This “shoes off” sale was utter bullshit. The house was a one-and-a-half story bungalow, including a basement, but only parts of the main floor and garage were open (and even half the rooms were sealed off.) Looking through the closets, and seeing a few paltry, wrinkled shirts, I knew wasn’t an estate sale–this was a moving sale, and fell under that heading of “this is stuff they would normally throw away or don’t want to take with them.” When I asked the woman running the sale if the person died, she hemmed and hawed a bit, and then admitted the couple was moving. So it was a moving sale. There almost literally nothing of value, the people running the sale had no business name present, and, even more amusingly, they only accepted cash.  That’s fine, except that there was a $1,600 baby grand piano. What, was someone going to just run to a money machine?

Jordan did find a nice, though beat up copy of Grimm’s Fairy Tales.

At this point, Barry and Stephanie abandoned us to our journey, and now we had a decision to make: there were essentially four sales left (I wasn’t interested in sales that started on Friday): one in Burnsville, one in Brooklyn Center, one in Deephaven, and Birkeland’s warehouse sale in Golden Valley. That’s pretty much three totally different directions–I knew I wanted to hit Deephaven, just because I dig the homes that pepper the shores of Lake Minnetonka, and because I feel lucky there (and have been lucky there.) We were going to chow and play some cribbage a half mile from the warehouse sale, so that left a coin toss for Burnsville or Brooklyn Center.

Ah, but it was the Star-Tribune classified ad that got us: “That 70′s Show Sale” in bold lettering sent us hightailing it to Brooklyn Center.

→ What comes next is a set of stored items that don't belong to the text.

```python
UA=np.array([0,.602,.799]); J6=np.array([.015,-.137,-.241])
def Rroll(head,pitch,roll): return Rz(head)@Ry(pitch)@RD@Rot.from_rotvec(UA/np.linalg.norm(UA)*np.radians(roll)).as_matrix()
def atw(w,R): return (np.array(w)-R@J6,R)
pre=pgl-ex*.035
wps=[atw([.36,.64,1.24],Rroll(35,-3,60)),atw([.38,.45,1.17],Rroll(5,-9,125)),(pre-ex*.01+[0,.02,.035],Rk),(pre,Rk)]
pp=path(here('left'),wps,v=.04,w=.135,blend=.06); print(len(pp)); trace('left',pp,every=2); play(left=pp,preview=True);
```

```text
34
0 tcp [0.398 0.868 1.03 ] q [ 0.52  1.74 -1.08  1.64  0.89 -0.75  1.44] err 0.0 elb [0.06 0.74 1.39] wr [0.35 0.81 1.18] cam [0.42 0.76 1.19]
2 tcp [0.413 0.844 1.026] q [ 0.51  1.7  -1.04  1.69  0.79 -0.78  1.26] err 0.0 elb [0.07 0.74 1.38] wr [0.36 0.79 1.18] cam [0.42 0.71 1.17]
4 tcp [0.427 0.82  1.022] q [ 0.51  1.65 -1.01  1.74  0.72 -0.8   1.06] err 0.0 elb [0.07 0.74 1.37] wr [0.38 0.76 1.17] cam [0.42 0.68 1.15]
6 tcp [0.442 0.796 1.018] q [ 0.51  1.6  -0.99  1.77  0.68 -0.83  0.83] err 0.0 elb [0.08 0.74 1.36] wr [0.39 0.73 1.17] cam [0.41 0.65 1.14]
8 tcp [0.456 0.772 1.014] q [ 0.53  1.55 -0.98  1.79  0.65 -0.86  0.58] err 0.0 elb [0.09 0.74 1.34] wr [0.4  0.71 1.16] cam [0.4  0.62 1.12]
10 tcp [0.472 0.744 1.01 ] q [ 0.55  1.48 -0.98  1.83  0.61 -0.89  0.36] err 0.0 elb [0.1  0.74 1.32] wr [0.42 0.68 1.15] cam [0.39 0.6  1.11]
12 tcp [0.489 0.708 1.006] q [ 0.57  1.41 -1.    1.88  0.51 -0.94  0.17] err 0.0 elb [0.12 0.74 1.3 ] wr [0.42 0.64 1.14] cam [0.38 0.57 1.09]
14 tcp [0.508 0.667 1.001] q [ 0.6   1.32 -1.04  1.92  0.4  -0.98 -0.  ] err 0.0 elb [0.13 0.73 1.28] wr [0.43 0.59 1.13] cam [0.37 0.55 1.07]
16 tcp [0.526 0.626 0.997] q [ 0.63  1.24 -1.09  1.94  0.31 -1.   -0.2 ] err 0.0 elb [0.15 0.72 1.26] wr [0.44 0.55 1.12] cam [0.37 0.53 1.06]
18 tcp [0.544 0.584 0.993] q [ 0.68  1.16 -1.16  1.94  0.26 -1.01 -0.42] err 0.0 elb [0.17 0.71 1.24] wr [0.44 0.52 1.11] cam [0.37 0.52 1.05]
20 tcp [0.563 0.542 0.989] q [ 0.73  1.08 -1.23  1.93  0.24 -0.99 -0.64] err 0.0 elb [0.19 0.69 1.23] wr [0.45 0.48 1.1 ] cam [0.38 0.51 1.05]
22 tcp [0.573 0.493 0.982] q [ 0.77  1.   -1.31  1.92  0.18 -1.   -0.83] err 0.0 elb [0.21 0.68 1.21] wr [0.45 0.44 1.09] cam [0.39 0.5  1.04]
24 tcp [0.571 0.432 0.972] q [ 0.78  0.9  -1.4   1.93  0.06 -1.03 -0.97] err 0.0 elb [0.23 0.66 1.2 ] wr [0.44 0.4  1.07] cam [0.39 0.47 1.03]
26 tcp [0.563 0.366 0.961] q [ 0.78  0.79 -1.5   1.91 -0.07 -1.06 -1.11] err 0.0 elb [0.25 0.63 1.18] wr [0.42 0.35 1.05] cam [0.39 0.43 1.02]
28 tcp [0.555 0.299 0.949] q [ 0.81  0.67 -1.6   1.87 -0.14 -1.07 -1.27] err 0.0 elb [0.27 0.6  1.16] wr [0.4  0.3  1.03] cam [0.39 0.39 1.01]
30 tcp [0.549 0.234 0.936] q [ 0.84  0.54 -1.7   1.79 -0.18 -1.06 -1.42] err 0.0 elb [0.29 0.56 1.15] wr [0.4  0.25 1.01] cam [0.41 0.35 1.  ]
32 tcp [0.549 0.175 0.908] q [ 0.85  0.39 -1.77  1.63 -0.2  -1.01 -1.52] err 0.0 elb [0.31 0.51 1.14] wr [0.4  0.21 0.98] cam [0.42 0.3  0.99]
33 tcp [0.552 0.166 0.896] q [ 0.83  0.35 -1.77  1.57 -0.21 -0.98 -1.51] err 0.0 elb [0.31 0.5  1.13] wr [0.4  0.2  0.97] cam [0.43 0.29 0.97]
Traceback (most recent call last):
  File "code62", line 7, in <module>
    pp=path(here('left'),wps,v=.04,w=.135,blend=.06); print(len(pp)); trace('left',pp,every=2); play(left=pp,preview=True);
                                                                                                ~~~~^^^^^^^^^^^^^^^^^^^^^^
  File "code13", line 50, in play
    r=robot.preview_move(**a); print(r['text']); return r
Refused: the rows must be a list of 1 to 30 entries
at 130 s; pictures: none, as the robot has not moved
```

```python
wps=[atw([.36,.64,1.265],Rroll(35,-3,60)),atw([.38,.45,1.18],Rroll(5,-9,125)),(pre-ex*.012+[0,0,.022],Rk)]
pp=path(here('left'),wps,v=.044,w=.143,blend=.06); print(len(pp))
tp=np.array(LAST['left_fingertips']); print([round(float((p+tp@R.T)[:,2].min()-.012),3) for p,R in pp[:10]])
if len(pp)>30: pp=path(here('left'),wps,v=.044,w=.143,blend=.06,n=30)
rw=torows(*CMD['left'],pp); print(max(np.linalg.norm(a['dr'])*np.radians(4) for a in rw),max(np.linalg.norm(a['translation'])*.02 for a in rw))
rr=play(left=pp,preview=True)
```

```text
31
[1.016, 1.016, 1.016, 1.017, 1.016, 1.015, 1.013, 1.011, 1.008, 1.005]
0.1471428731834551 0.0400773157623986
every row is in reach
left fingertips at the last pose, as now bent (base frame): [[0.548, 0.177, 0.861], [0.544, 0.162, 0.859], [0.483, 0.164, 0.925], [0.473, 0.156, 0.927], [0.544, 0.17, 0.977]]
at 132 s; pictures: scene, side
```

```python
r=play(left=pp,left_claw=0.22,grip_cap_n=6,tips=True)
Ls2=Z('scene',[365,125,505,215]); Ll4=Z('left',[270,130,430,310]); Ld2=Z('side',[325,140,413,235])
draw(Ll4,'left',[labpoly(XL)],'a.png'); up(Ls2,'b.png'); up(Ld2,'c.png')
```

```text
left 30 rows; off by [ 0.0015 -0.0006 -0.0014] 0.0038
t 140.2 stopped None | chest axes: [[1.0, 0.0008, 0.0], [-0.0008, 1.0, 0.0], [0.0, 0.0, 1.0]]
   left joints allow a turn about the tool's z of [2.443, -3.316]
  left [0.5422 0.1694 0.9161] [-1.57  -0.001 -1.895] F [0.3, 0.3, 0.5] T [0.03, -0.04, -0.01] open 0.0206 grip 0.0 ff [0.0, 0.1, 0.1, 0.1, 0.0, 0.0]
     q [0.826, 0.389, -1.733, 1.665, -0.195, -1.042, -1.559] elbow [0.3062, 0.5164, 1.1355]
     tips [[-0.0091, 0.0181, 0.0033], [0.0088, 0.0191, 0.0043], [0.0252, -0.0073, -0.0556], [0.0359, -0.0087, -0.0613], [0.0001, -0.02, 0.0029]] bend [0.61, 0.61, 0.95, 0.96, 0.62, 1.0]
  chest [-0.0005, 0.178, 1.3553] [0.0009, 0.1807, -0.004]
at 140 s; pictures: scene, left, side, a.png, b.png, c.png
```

Now, this was from a strange, one day sale, but it was a legitimate company. If I had to hazard a guess, they went for a one day sale because there was a lot of stuff, it was in pristine condition, but by God, I can’t imagine anyone buying any of it.

And I will also say this: this rambler looked as if it were updated in the wake of Nixon’s resignation, and preserved perfectly. I mean, the thick shag carpeting was a bit worn, but, man, in every room was plastered crazy wallpaper, in those outlandish 70s styles, mustard yellows and shit browns and puke green, but looking like they’d been hung a year ago. In the living room, there was a wall that was covered in cedar shakes! The basement has bamboo rods covering it , and a net with seashells (see left).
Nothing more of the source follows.